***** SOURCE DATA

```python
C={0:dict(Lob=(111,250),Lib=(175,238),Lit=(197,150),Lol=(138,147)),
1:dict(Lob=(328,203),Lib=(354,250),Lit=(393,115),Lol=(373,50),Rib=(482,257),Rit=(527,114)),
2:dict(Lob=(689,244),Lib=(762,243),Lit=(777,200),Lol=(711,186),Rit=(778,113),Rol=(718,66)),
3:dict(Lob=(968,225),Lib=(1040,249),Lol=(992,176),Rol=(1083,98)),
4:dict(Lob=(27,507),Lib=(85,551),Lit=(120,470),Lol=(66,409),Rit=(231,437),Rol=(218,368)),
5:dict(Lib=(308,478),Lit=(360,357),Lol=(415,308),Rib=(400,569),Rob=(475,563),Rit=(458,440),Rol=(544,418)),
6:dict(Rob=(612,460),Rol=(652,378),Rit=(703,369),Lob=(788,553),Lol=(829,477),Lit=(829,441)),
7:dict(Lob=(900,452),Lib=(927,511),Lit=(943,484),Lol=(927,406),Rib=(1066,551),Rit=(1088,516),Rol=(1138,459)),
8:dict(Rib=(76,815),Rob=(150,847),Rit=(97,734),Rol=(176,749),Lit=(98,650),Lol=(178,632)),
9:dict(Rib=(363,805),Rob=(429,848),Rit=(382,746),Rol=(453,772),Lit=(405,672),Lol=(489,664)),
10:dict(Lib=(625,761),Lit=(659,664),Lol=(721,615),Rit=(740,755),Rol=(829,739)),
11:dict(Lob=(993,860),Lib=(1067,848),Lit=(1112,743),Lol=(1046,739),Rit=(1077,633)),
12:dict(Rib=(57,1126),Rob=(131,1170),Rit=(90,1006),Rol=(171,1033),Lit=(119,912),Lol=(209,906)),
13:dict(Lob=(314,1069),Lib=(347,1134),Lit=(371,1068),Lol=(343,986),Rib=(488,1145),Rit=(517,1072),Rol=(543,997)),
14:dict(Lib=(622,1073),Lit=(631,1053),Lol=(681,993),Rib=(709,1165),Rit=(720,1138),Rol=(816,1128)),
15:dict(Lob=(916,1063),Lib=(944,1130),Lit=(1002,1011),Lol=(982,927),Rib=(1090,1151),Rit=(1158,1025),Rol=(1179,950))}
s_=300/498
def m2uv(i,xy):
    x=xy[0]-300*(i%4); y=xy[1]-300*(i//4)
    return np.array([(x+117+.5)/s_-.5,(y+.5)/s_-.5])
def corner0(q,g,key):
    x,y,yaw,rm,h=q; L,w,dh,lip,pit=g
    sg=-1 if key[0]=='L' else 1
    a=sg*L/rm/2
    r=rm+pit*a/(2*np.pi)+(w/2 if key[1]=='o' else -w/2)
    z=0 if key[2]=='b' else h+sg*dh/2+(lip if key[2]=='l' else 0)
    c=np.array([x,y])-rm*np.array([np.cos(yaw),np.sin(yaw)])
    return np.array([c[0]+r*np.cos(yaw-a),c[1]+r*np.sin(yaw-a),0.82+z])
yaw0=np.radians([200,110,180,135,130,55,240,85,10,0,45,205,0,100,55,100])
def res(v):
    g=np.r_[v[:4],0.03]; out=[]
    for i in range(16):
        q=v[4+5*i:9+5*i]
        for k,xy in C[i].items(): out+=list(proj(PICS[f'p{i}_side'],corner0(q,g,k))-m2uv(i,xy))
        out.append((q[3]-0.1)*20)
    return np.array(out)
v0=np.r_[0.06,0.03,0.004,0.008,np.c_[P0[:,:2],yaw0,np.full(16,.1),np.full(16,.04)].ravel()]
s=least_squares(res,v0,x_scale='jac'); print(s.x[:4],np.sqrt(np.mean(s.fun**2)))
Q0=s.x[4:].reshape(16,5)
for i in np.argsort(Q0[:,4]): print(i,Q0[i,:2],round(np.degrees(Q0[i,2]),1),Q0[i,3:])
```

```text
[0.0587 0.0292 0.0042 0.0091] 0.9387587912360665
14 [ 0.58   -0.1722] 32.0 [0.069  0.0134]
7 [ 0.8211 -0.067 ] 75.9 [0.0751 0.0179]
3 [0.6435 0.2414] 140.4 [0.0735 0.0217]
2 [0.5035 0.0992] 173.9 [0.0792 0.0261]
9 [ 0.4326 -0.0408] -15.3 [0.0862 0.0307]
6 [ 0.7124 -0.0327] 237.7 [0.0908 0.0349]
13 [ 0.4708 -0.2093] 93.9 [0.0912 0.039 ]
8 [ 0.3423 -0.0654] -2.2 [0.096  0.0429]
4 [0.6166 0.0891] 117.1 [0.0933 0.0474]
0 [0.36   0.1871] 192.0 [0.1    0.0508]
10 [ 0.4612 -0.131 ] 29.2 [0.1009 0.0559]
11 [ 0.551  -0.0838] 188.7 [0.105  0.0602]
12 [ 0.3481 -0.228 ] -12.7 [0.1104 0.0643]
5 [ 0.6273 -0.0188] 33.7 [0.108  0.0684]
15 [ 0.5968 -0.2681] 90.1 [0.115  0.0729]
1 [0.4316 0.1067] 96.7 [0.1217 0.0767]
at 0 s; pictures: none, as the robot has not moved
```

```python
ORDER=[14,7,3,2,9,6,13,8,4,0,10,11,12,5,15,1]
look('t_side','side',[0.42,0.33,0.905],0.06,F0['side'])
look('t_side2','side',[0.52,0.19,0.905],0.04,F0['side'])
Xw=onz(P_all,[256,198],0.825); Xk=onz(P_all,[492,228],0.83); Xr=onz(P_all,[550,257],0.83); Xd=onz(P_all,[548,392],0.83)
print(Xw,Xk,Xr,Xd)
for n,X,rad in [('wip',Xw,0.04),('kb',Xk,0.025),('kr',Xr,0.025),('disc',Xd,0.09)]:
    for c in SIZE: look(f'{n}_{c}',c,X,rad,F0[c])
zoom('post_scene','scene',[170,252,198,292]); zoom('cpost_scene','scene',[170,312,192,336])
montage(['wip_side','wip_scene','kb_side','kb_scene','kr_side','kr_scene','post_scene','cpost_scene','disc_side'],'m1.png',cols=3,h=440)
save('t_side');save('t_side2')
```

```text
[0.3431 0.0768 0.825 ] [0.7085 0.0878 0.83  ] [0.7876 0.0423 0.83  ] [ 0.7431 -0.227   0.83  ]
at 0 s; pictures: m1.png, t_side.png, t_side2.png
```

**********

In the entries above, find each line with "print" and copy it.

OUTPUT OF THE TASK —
s=least_squares(res,v0,x_scale='jac'); print(s.x[:4],np.sqrt(np.mean(s.fun**2)))
for i in np.argsort(Q0[:,4]): print(i,Q0[i,:2],round(np.degrees(Q0[i,2]),1),Q0[i,3:])
print(Xw,Xk,Xr,Xd)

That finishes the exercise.